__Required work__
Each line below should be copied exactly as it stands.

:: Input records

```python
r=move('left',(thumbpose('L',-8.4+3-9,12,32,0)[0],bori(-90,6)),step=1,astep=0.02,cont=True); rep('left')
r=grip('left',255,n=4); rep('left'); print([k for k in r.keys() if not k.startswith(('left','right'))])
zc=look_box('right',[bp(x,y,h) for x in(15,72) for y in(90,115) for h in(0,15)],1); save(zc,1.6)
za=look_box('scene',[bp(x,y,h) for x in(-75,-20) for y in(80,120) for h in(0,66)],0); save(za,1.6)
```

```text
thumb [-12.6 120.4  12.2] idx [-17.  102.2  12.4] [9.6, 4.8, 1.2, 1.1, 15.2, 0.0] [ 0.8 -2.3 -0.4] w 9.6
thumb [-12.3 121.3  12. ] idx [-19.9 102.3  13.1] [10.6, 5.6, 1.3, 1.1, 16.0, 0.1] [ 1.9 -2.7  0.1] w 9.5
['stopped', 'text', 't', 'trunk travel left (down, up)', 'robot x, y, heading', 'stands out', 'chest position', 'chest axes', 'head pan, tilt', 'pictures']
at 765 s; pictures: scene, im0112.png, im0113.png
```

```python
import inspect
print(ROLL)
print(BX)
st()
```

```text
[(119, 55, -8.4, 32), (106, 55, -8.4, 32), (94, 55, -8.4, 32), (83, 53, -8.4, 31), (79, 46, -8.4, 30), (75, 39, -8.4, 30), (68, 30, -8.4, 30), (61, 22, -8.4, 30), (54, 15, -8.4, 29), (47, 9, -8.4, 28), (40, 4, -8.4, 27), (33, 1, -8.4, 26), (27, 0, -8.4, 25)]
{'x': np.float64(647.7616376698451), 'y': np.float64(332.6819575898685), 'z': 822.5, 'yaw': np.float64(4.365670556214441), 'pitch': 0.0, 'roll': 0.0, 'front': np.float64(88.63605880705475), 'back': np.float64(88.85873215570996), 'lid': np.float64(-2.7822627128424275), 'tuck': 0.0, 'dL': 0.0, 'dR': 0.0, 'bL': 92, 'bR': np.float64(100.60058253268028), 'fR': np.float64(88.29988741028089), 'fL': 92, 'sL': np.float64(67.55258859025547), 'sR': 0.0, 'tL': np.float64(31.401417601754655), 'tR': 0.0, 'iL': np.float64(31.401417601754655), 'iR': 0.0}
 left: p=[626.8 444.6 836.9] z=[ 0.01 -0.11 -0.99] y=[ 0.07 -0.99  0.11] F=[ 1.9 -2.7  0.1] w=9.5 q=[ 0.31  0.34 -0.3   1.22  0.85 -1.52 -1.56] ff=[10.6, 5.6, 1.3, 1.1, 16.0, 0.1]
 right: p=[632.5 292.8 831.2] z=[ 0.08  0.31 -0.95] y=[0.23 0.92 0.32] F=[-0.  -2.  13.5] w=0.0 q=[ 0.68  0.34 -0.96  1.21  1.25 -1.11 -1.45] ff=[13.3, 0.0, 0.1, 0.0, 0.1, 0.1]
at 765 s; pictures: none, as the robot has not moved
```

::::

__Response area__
```python
r=move('left',(thumbpose('L',-8.4+3-9,12,32,0)[0],bori(-90,6)),step=1,astep=0.02,cont=True); rep('left')
r=grip('left',255,n=4); rep('left'); print([k for k in r.keys() if not k.startswith(('left','right'))])
zc=look_box('right',[bp(x,y,h) for x in(15,72) for y in(90,115) for h in(0,15)],1); save(zc,1.6)
za=look_box('scene',[bp(x,y,h) for x in(-75,-20) for y in(80,120) for h in(0,66)],0); save(za,1.6)
```

```text
thumb [-12.6 120.4  12.2] idx [-17.  102.2  12.4] [9.6, 4.8, 1.2, 1.1, 15.2, 0.0] [ 0.8 -2.3 -0.4] w 9.6
thumb [-12.3 121.3  12. ] idx [-19.9 102.3  13.1] [10.6, 5.6, 1.3, 1.1, 16.0, 0.1] [ 1.9 -2.7  0.1] w 9.5
['stopped', 'text', 't', 'trunk travel left (down, up)', 'robot x, y, heading', 'stands out', 'chest position', 'chest axes', 'head pan, tilt', 'pictures']
at 765 s; pictures: scene, im0112.png, im0113.png
```

```python
import inspect
print(ROLL)
print(BX)
st()
```

```text
[(119, 55, -8.4, 32), (106, 55, -8.4, 32), (94, 55, -8.4, 32), (83, 53, -8.4, 31), (79, 46, -8.4, 30), (75, 39, -8.4, 30), (68, 30, -8.4, 30), (61, 22, -8.4, 30), (54, 15, -8.4, 29), (47, 9, -8.4, 28), (40, 4, -8.4, 27), (33, 1, -8.4, 26), (27, 0, -8.4, 25)]
{'x': np.float64(647.7616376698451), 'y': np.float64(332.6819575898685), 'z': 822.5, 'yaw': np.float64(4.365670556214441), 'pitch': 0.0, 'roll': 0.0, 'front': np.float64(88.63605880705475), 'back': np.float64(88.85873215570996), 'lid': np.float64(-2.7822627128424275), 'tuck': 0.0, 'dL': 0.0, 'dR': 0.0, 'bL': 92, 'bR': np.float64(100.60058253268028), 'fR': np.float64(88.29988741028089), 'fL': 92, 'sL': np.float64(67.55258859025547), 'sR': 0.0, 'tL': np.float64(31.401417601754655), 'tR': 0.0, 'iL': np.float64(31.401417601754655), 'iR': 0.0}
 left: p=[626.8 444.6 836.9] z=[ 0.01 -0.11 -0.99] y=[ 0.07 -0.99  0.11] F=[ 1.9 -2.7  0.1] w=9.5 q=[ 0.31  0.34 -0.3   1.22  0.85 -1.52 -1.56] ff=[10.6, 5.6, 1.3, 1.1, 16.0, 0.1]
 right: p=[632.5 292.8 831.2] z=[ 0.08  0.31 -0.95] y=[0.23 0.92 0.32] F=[-0.  -2.  13.5] w=0.0 q=[ 0.68  0.34 -0.96  1.21  1.25 -1.11 -1.45] ff=[13.3, 0.0, 0.1, 0.0, 0.1, 0.1]
at 765 s; pictures: none, as the robot has not moved
```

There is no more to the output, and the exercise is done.